On the same day a colleague made an allusion to someone's name being similar to a character from something. I not only had to have the character explained, but also the TV channel. When I last had a TV it had 4 channels (Channel 5 not being worth the effort of tuning in) and no remote control. I watch probably a couple of films or BBC programmes a week on iplayer but it's not the same experience as I'm not even aware of what channels I'm not watching, I don't see trailers for other programmes, and of course I don't see TV adverts (I'm sure I mainly watched the BBC when I had a TV, yet I seem to remember loads of 1980s adverts. I'll blame Channel 4 and their alternative comedy output). Occasionally people refer to a current advert at work (or on a Radio 4 comedy) and I'm completely clueless.
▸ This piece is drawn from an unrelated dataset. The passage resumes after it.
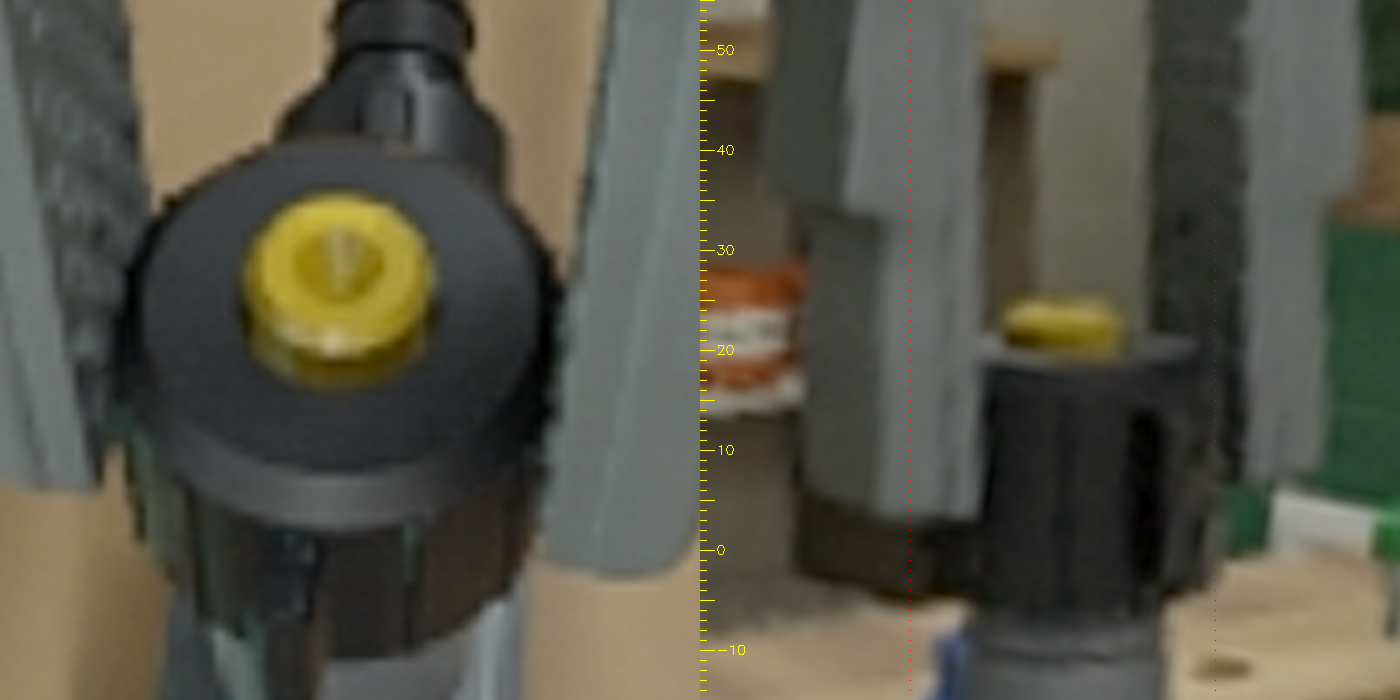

What with the lack of channel-hopping, and not reading newspapers (going straight for stories of interest on The Guardian or BBC News) I also don't know who half the latest celebrities are. I saw a film review the other day that claimed the cast list was full of 'Hollywood hot property' and I only recognised one name (and couldn't tell you a single film he's been in).
It does sometimes make me worry, being a writer and yet soaking up so little of my own time. Have I spent too long reading Trollope? I have been sticking to my quest for more recent literature this year, but several of those have been set in the past (or an alternative version of it) so it might not be helping as much as I want it to. Is it middle-age hitting full-force (the accuracy of being referred to as mid-thirties sadly waning) leaving me baffled by popular (youth) culture? Thinking about it, I've never been quite in step with my contemporaries (Big Brother's influence on my musical tastes had a lot to do with that) so I suspect I shall continue in partial ignorance. I certainly don't intend to start listening to Radio 1 and reading celebrity gossip pages to catch up.